Реки Аида (Краевский) - страница 91

— Это трудный для содержания цветок. — Тень изумления пробежала через маленький ротик пани Боднаровой. — И очень нежный. Как вы видите, наше заведение между домами и не весь день солнышко сюда заглядывает… Когда-то у меня один жасмин засох в течение двух мрачных, дождливых дней…

— И что? — заинтересовался Попельский. — Потеря для фирмы? Нужно заранее заплатить производителю, а тут цветок вянет… И снова личико уважаемой пани будет грустным…

— Иногда что-то можно исправить, — шепнула тихо Боднарова.

— А как?

— Это немного неэлегантно, — смутилась цветочница. — Но в трудные времена… Кризис у нас…

Попельский теперь понял, что самая важная информация лежат, как правило, в каком-то сером пространстве, в какой-то светотени, в каких-то мелких нелегальных комбинациях.

Он подошел близко к Боднаровой и приложил руку к уху. Он знал, что донесется до нее горький и насыщенный запах духов Аткинсона, купленных ему недавно Леокадией в элегантном магазине Андре.

— Это великая тайна? Может, вы мне ее скажете на ушко… Я умею быть осторожным…

— О, как же он раскололся. — Хозяйка заведения рассмеялась. — А в таком был плохом настроении!

— Ну так как? Выдадите мне этот секрет?

— Да, скажу из-за нашего давнего знакомства. — Пани Боднарова посерьезнела. — У нас есть очень похожий цветок, тоже красивый и очень интенсивно пахнет и, кстати, почти в той же цене…
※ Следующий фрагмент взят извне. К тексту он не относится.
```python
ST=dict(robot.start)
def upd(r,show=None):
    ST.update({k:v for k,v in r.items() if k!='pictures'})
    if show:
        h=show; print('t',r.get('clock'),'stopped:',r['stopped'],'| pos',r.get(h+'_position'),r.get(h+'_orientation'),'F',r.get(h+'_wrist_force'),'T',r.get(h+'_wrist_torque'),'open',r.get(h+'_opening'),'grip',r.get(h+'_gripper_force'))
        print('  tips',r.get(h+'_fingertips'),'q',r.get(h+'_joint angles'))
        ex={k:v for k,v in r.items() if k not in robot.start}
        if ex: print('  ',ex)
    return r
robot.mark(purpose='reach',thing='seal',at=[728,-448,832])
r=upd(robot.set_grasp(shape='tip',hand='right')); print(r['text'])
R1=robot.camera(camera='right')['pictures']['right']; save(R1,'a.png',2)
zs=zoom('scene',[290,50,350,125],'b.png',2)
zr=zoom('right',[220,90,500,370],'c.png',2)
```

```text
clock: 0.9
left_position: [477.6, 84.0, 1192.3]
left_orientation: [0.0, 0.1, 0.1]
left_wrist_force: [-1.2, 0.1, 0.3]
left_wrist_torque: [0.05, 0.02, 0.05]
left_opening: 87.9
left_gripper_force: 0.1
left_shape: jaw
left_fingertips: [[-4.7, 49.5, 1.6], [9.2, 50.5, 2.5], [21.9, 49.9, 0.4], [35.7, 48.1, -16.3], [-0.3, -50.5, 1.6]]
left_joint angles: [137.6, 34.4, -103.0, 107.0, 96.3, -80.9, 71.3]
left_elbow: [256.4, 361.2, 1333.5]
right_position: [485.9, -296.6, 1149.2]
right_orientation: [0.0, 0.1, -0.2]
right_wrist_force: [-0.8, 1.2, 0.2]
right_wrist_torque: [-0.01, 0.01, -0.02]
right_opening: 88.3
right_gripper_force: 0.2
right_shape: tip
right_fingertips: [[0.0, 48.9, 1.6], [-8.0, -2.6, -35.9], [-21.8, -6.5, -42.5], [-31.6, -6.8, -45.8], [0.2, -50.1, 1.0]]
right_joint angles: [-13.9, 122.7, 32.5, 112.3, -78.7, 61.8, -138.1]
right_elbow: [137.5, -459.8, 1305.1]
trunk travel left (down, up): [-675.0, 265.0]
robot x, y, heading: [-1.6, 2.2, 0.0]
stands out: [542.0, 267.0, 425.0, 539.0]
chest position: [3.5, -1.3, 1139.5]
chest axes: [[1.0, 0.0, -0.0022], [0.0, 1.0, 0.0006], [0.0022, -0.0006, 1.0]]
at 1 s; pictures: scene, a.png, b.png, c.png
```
Она посмотрела боязливо на Попельского, но тот кивал спокойно головой, показывая великую снисходительность. В душе он был уверен, что слово «почти» свидетельствует о значительной ценовой разнице.

— Этот цветок — это стефанотис, — ответила она тихо. — Когда-то у меня долго не забирали этот Jasminum, он, к сожалению, завял, ну и мы отправили им взамен стефанотис, который значительно лучше переносит отсутствие сильного света…

— Кому «им»?

— Где-то там на Замарстынове. Ксения, — сказала она мягко, — проверь нет, дорогое дитя, в книге. Это должно было быть как-то летом… Ищи стефанотис!

Ксения нашла этот адрес так же быстро, как и предыдущий.

— Пани начальница, мы отправили на Бальоновую, 12. В июне, точнее 9 июня.

Попельский почувствовал мурашки на шее. Пан Леон Ставский может ожидать очередного его визита.

— Нет ничего лучше умной зрелой женщины. — Он нежно поцеловал в ладонь пани Хелену Боднарову. — И кроме того, какой прелестной!

20

Прежде чем Попельский десяток лет назад поселился во Львове, его жизнь проходила в других городах. Его гимназические годы прошли на окраине Австрийской империи в утопающем в зелени Станиславове, студенческие — среди многоэтажных домов имперской Вены, а военные — в грязных, затараканенных землянках центральной России. Только как зрелый мужчина поселился во Львове и влюбился в него — так же, как в свою жену Стефанию, на которой именно тут женился — чувством быстрым и сумасшедшим. Оно стало, однако, уже в самом начале его пребывания замерзшим и претерпела диаметральную трансформацию — в сильную и неослабевающую ненависть. Ибо, когда Стефания умерла в возрасте лет двадцати пяти, произведя на свет их единственную дочь Риту, он смотрел на город уже другими глазами. Из Аркадии он превратился в Геенну — в место его отчаяния и ежедневных мучений. Здесь эпилептические приступы стали настолько сильными и необычными, что не срабатывало ни одно средство, здесь появилась отрава бессонницы, которая смущала ему разум. Он почувствовал себя слабым и поверженным этой болезнью. Лишенный рассудка во Львове увидел их источник и решил вернуться в свой родной Станиславов. Неожиданно воспротивились этому Леокадия. Эта преданная читательница Декарта, которому посвятила свои студенческие годы под светлым присмотром профессора Эдварда Поребовича, была заядлым врагом иррационализма, косности мышления и сомнительных захолустных сред — их психику приравнивала ревностно к неподвижной вони клоаки. Леокадия спокойным тоном объяснила Эдварду пользу, вытекающую из остаться во Львове. Среди многочисленных аргументов один ворвался штурмом в его притупленные отчаянием мысли.